Y si algo tenía claro Fennil es que los Hermanos de Batalla eran cualquier cosa menos el enemigo. Tenían pecados y desviaciones, pero que lanzase la piedra el que no los tuviese. Ella, desde luego, no estaba libre de los mismos, y el Santuario era a menudo considerado herético por los seguidores más ortodoxos de las enseñanzas de los Evangelios Omega, especialmente los cerrados de miras del Templo de Avesti. Había sido un error de la Iglesia, siglos atrás, haber aceptado a aquellos exaltados en su seno y haberles dado la legitimidad a sus interpretaciones extremistas e integristas, pero ya era tarde para cambiar aquello. Como tantas cosas. La triste base de la historia de la humanidad, siempre llegando al punto donde el tiempo se había acabado para hacer las cosas bien y deshacer los errores del pasado, que se acumulaban como losas sobre los mortales.

El Cardenal Oma de Apshai mantenía su silencio desde hacía más de un lustro. Sin embargo, las noticias que llegaban desde su espacio señalaban que no solo la puerta de salto a Vau se hallaba inaccesible, sino que ahora también la de Vril-ya lo estaba. La antigua especie alienígena se aislaba de los Mundos Conocidos, temerosos acaso de la oscuridad que traería la guerra por venir. O, quizás, por otros designios y motivos insondables para los meros humanos, puestos en marcha años atrás con el abandono de la capital por parte de su embajador. Allí, en Byzantium Secundus, seguía habiendo un grupo que buscaba conseguir acceder a ese espacio en busca de la estrella de Aurora. No habían conseguido el uso del Emperador de los Soles Exhaustos cuando eran tiempos de paz, menos lo iban a conseguir ahora. Quizás aquella llama perdida y la esperanza que representaba era lo que el Imperio necesitaba para salir del profundo valle en el que estaba adentrándose, abarrotado de tumbas por doquier. 

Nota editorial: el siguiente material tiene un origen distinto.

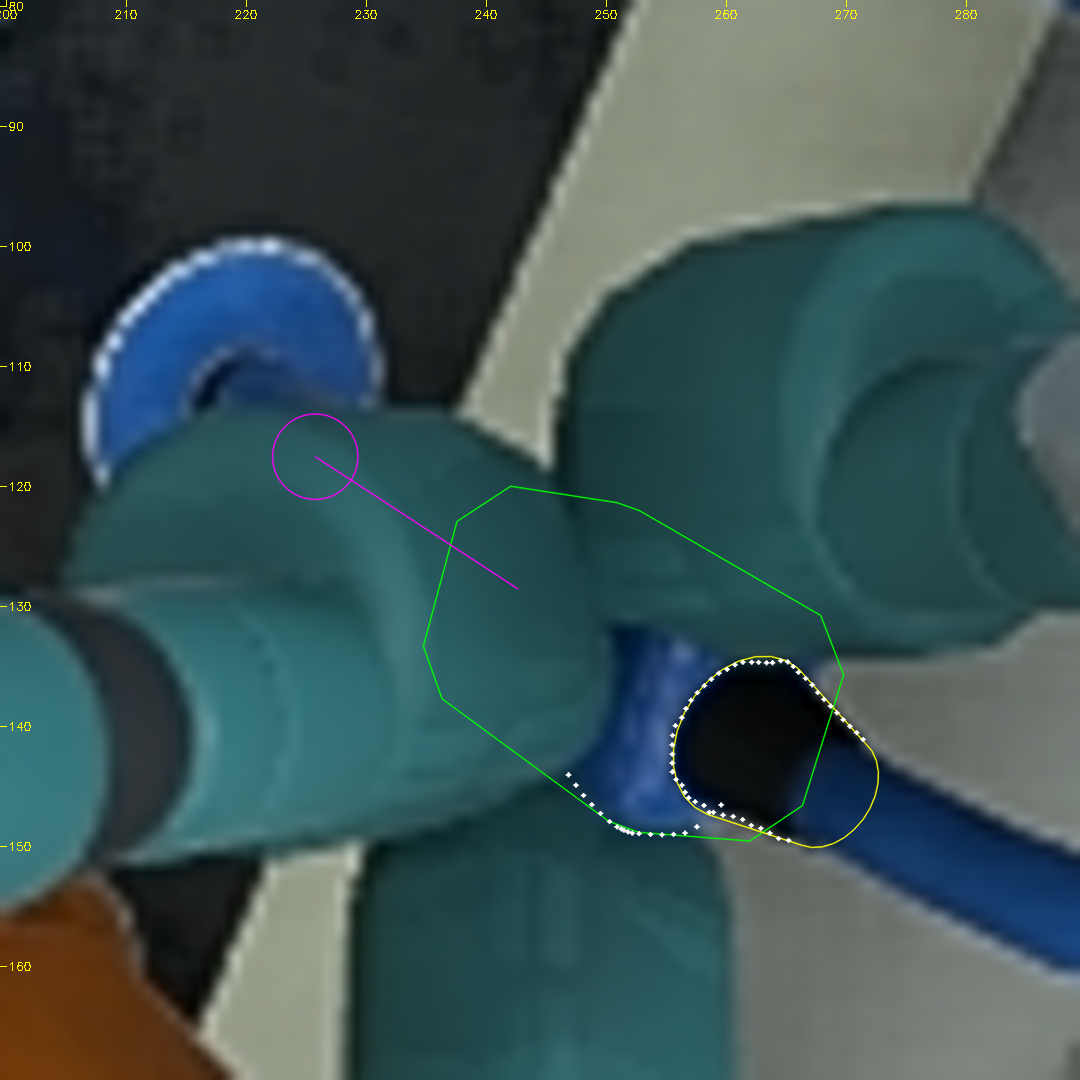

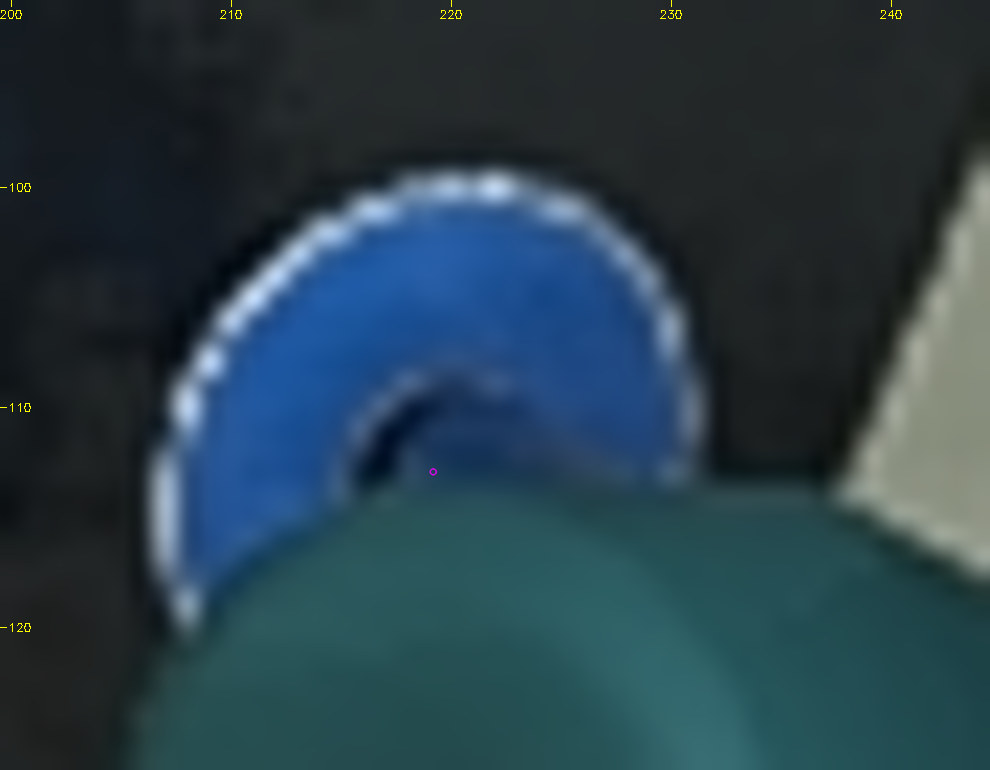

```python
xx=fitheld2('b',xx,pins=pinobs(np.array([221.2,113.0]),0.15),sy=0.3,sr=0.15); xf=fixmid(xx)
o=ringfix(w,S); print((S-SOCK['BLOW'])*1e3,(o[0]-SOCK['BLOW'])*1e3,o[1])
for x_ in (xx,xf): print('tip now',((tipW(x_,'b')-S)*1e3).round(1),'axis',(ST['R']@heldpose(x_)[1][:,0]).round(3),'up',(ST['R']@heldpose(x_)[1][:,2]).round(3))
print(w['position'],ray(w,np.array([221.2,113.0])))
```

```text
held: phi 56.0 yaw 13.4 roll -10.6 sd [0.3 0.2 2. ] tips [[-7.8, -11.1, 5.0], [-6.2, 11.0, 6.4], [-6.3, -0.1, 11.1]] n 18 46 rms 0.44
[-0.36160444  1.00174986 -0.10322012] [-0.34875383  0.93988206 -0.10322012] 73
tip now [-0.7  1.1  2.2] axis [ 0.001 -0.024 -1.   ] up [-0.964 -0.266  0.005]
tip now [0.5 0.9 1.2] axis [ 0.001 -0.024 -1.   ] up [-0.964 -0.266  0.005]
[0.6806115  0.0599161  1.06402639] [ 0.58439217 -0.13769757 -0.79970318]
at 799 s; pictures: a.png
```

Sea como fuere, allí entre los murmullos de los creyentes con sus súplicas de sanación a La Piadosa, Fennil sabía que su propia paz espiritual también llegaba a su final. Siempre había sido optimista, algunos incluso dirían que inocente o crédula, pero los meses recientes le habían pasado una dolorosa factura y no había tiempo para tratar sus padeceres en medio de tanta miseria. Odiaba Urth. Y los fracasos de Grail habían sido un poderoso golpe del que a duras penas se había conseguido volver a levantar. Uno que, como los pecados del Imperio, llovía sobre mojado. Su vida era una sucesión de golpes de los que cada vez era más complicado alzarse.

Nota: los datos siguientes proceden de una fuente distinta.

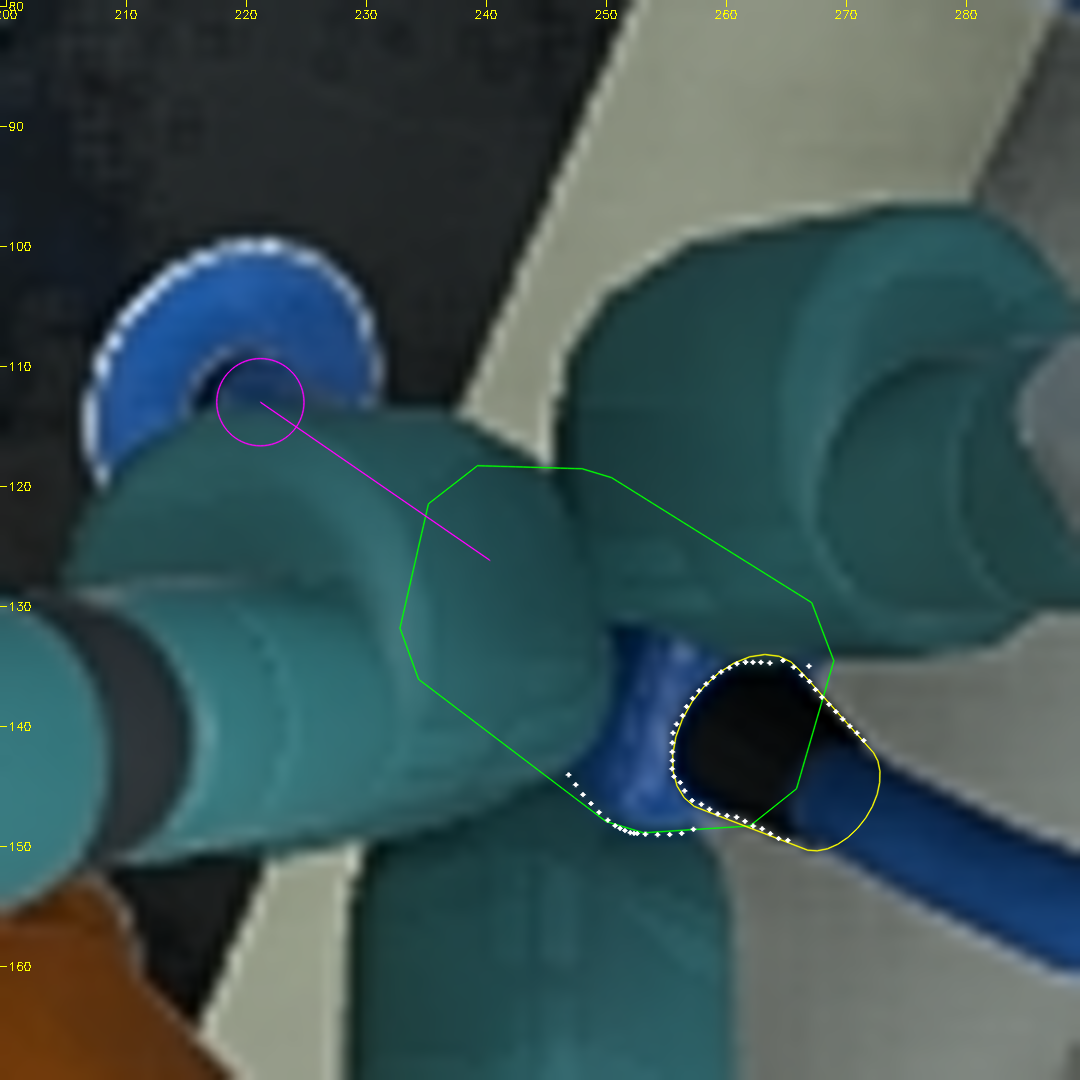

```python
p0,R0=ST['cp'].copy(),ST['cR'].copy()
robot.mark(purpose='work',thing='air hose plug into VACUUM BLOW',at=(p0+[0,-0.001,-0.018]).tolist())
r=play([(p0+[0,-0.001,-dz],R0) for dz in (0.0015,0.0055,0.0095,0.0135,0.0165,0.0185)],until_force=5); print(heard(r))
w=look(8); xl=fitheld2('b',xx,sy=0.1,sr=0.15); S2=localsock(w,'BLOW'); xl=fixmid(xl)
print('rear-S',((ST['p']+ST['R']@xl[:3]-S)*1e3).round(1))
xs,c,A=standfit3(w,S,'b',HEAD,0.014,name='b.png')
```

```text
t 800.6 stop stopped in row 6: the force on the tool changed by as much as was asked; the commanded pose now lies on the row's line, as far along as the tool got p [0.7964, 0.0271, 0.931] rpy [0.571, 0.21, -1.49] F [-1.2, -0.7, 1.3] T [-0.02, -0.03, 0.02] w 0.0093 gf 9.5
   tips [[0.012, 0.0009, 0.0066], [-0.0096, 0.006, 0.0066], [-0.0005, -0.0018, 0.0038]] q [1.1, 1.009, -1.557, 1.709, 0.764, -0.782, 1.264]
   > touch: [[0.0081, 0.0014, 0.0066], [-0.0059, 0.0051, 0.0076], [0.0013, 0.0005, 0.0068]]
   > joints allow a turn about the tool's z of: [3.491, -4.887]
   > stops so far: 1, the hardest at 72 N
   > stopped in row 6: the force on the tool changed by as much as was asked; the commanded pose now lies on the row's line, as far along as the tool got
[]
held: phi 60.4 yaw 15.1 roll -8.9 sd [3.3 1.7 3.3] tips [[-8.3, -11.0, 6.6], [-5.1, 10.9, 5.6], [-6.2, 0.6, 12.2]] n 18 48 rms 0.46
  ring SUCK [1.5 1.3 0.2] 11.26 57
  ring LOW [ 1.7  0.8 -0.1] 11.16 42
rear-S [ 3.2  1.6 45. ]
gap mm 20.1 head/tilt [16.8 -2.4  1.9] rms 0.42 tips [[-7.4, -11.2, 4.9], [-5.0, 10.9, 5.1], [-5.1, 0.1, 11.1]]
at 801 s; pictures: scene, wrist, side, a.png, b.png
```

Y allí, en el relativo silencio de la basílica de su Santuario en el Vaticano, no pudo menos que reconocer ante si misma y ante Santa Amalthea, que acaso no tuviera ya las fuerzas para intentarlo. Para volver a luchar contra la Iglesia, a moderar a los extremistas, y a cuidar a los desvalidos. Porque, en el profundo espacio de su corazón, empezaba a tener que aceptar que no servía de nada. Que, al final, era la oscuridad del pecado la única vencedora y la luz del Pancreator no era suficiente.